- Theatrical release poster
- Directed by: Tom DeNucci
- Written by: Matt Rogers; Jason James;
- Produced by: Jordan Yale Levine; Jordan Beckerman; Richard Switzer;
- Starring: Lucas Till; Ruby Rose; Mercedes Varnado; Paul Ben-Victor; Tyrese Gibson; Don Johnson;
- Cinematography: Alonso Homs
- Edited by: Thijs Bazelmans
- Music by: David Bateman
- Production company: Yale Productions
- Distributed by: Quiver Distribution
- Release date: August 4, 2023;
- Running time: 86 minutes
- Country: United States
- Language: English

= The Collective (2023 film) =

American film by Tom DeNucci

The Collective is an American action film written by Matt Rogers and Jason James, directed by Tom DeNucci and starring Lucas Till, Ruby Rose, Mercedes Varnado, Paul Ben-Victor, Tyrese Gibson and Don Johnson.

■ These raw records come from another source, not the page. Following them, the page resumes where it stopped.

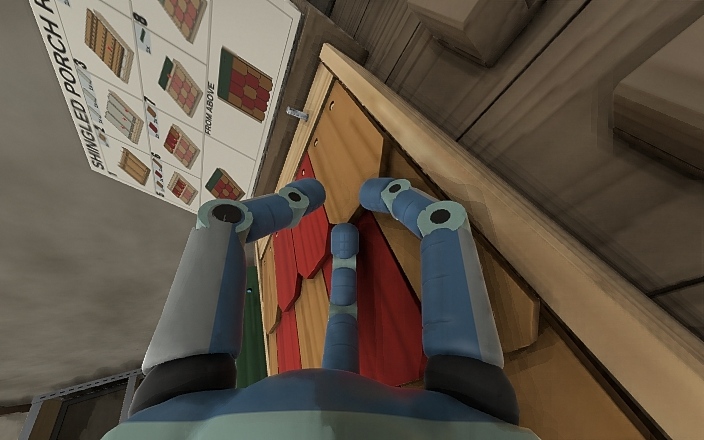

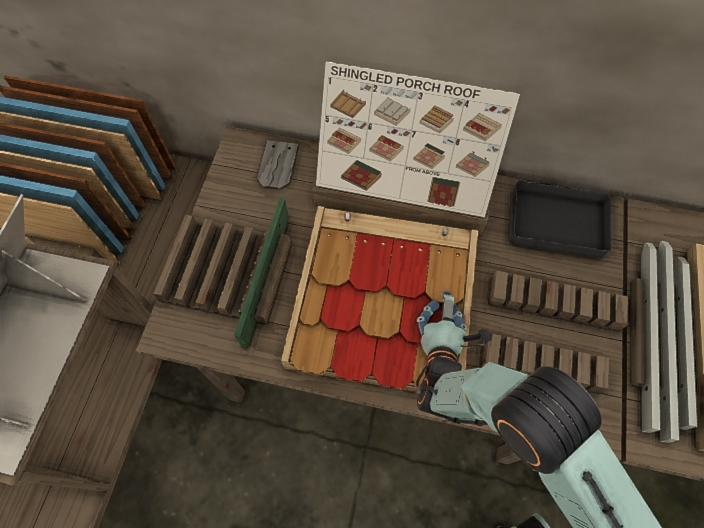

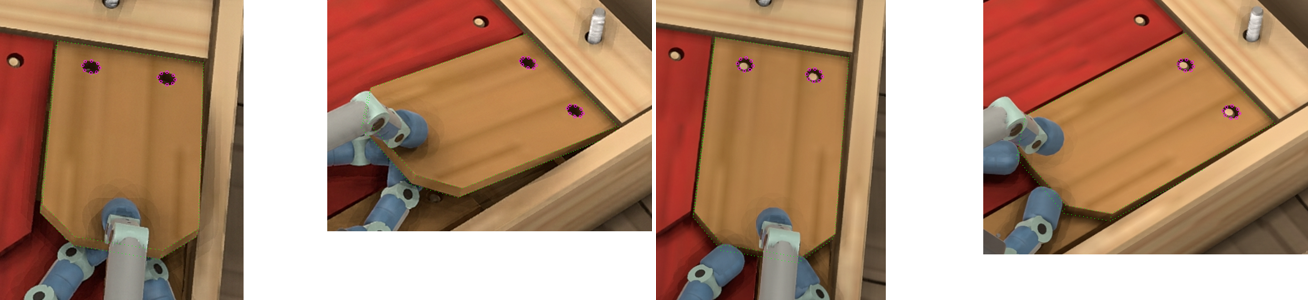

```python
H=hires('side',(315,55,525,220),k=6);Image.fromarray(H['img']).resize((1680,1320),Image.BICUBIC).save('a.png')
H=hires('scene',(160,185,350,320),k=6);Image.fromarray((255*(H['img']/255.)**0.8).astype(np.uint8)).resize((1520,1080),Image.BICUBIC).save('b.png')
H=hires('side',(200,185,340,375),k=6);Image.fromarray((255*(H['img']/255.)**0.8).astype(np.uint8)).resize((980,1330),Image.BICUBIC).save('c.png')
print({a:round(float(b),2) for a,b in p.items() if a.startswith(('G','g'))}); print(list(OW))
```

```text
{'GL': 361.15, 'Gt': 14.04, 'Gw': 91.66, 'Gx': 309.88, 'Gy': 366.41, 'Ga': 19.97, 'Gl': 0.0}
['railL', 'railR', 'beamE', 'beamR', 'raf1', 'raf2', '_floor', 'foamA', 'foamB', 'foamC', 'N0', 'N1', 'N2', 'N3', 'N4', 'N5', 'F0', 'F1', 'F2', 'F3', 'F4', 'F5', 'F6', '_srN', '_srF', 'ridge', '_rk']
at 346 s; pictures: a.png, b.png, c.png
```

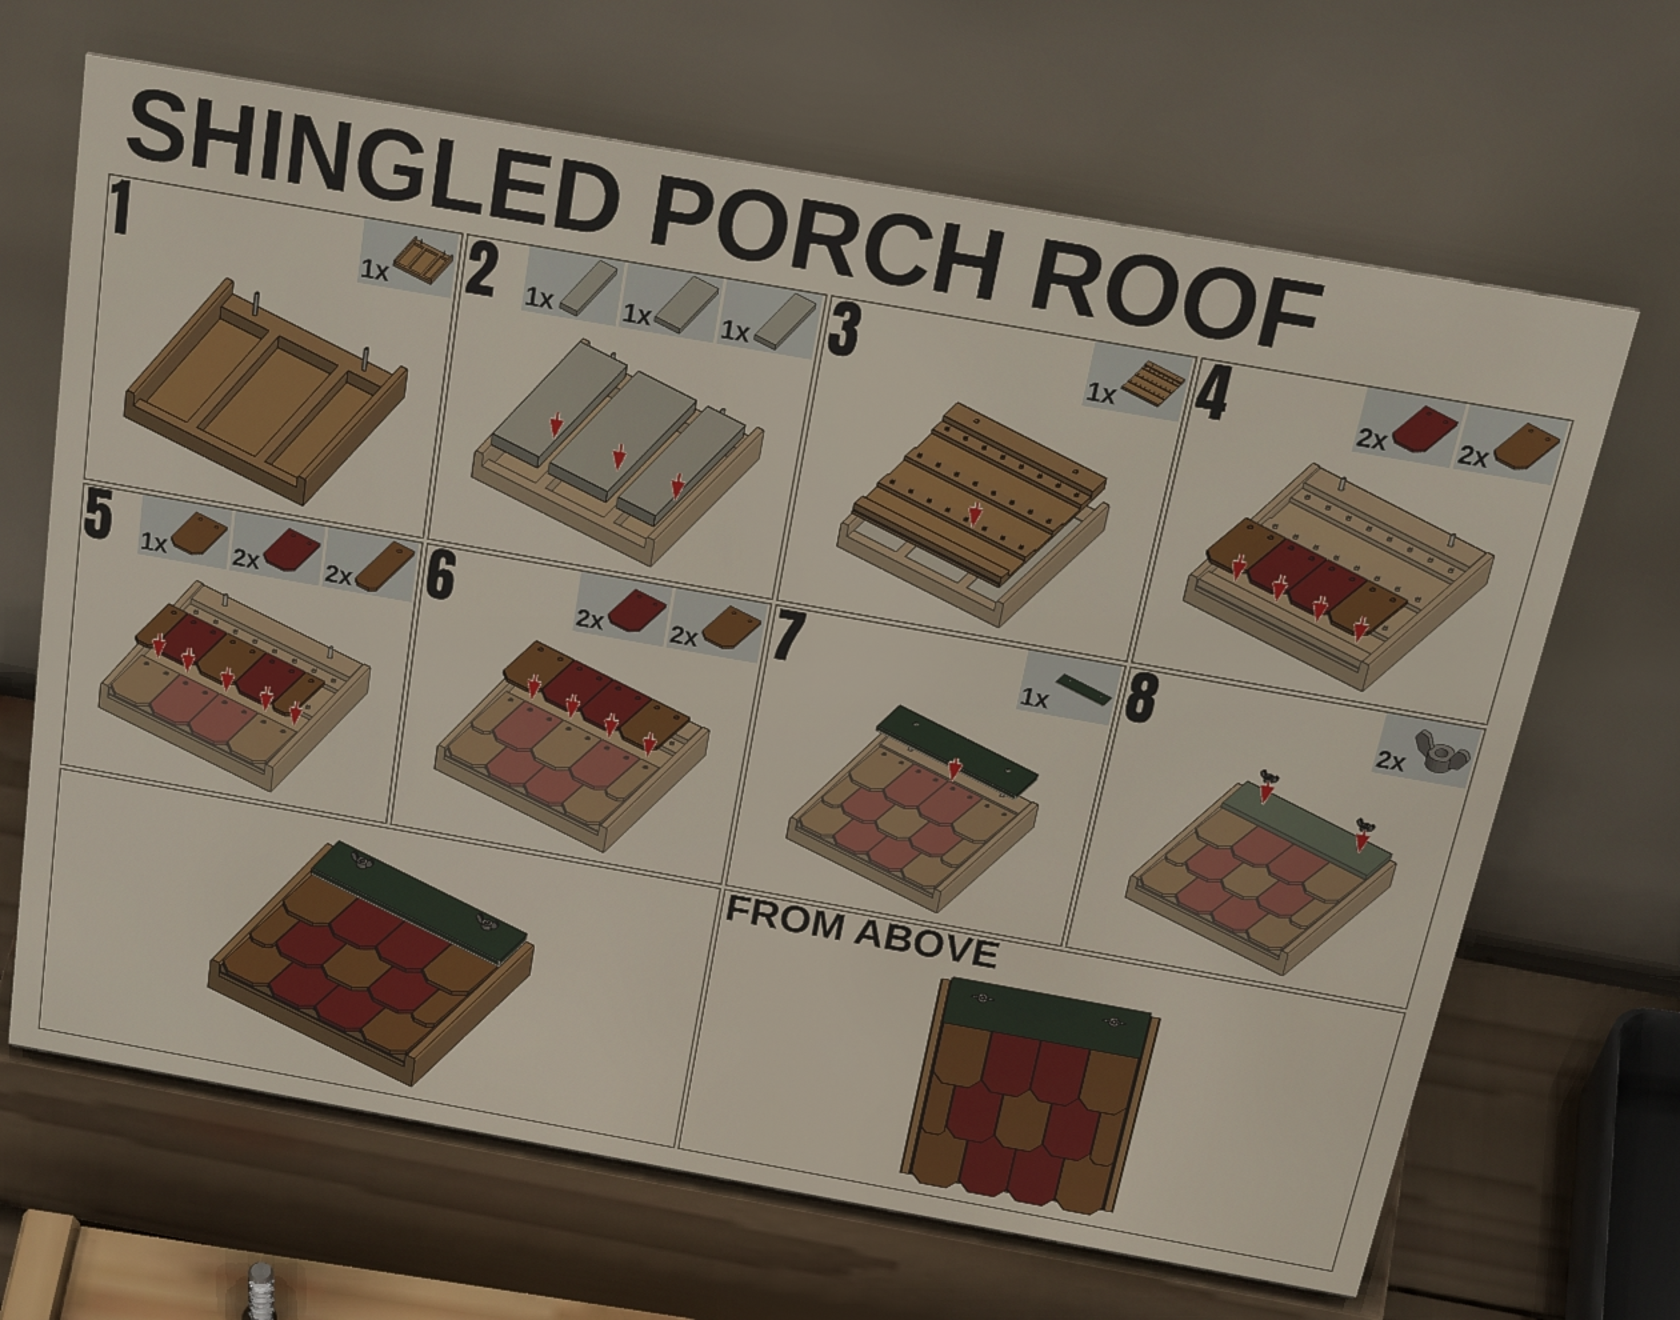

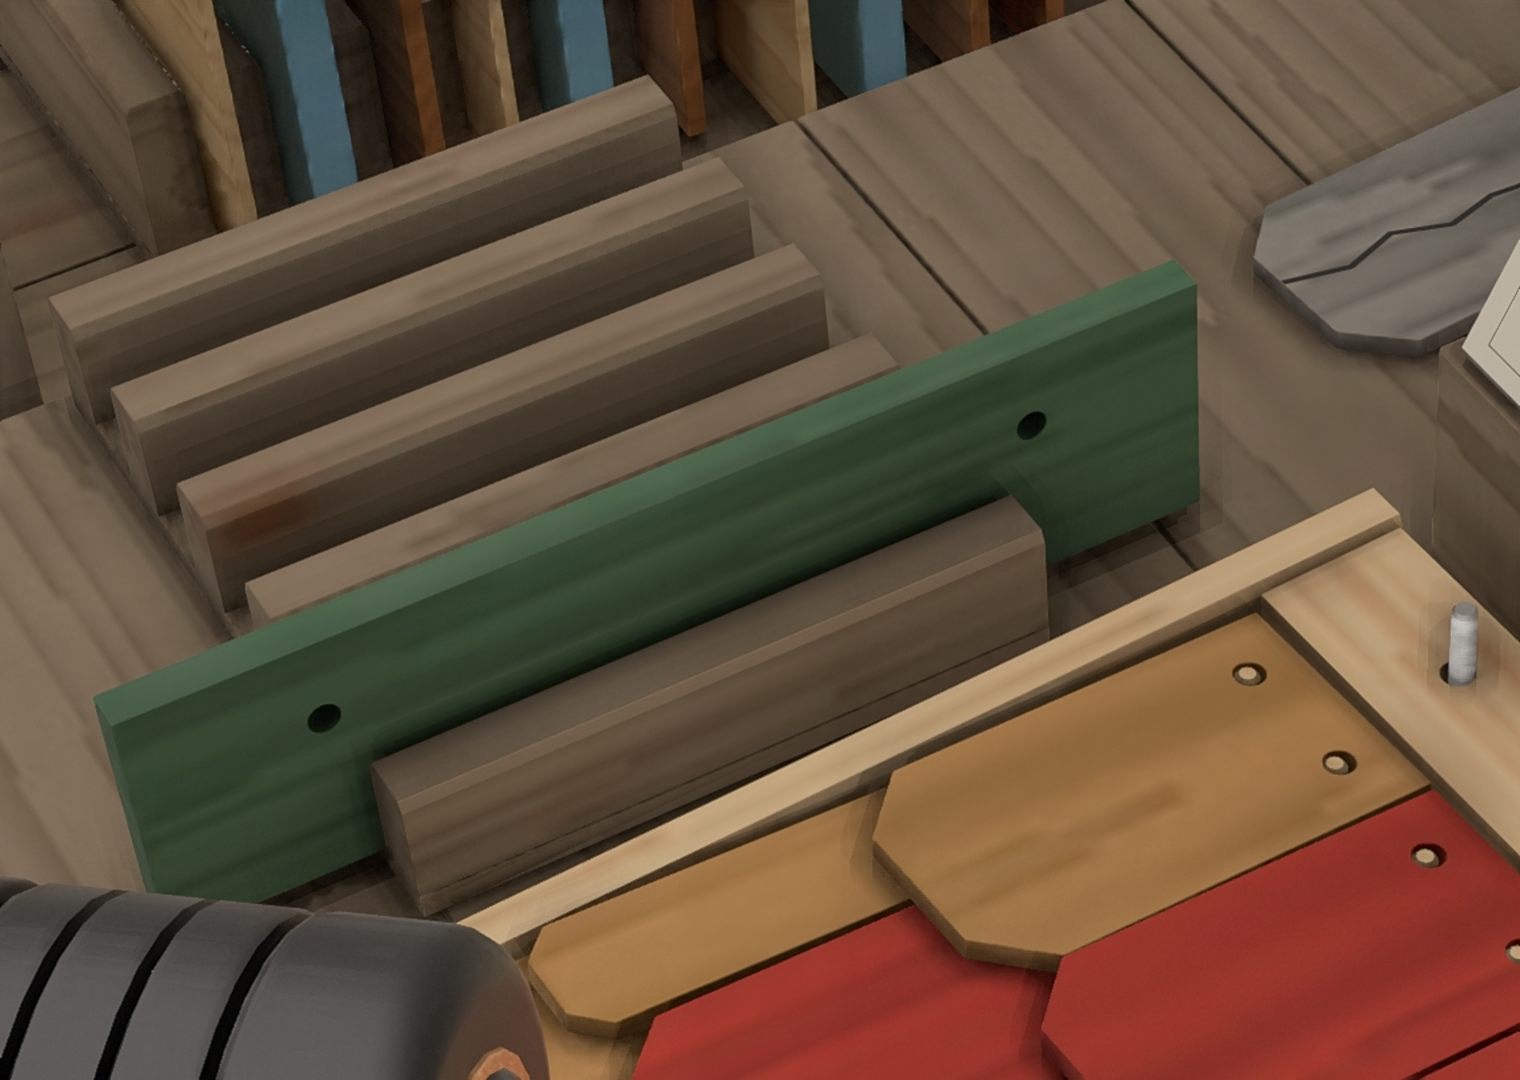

It was released on August 4, 2023.

==Production==
In December 2022, it was reported that Lucas Till, Ruby Rose, Tyrese Gibson and Don Johnson were cast in the film and that principal photography wrapped. The following month, Paul Ben-Victor and Mercedes Varnado were added to the cast.

==Release==
In May 2023, it was announced that the North American distribution rights to the film were acquired by Quiver Distribution. The film was released in theaters, on digital and on demand on August 4, 2023.

==Reception==
Jeffrey M. Anderson of Common Sense Media awarded the film two stars out of five.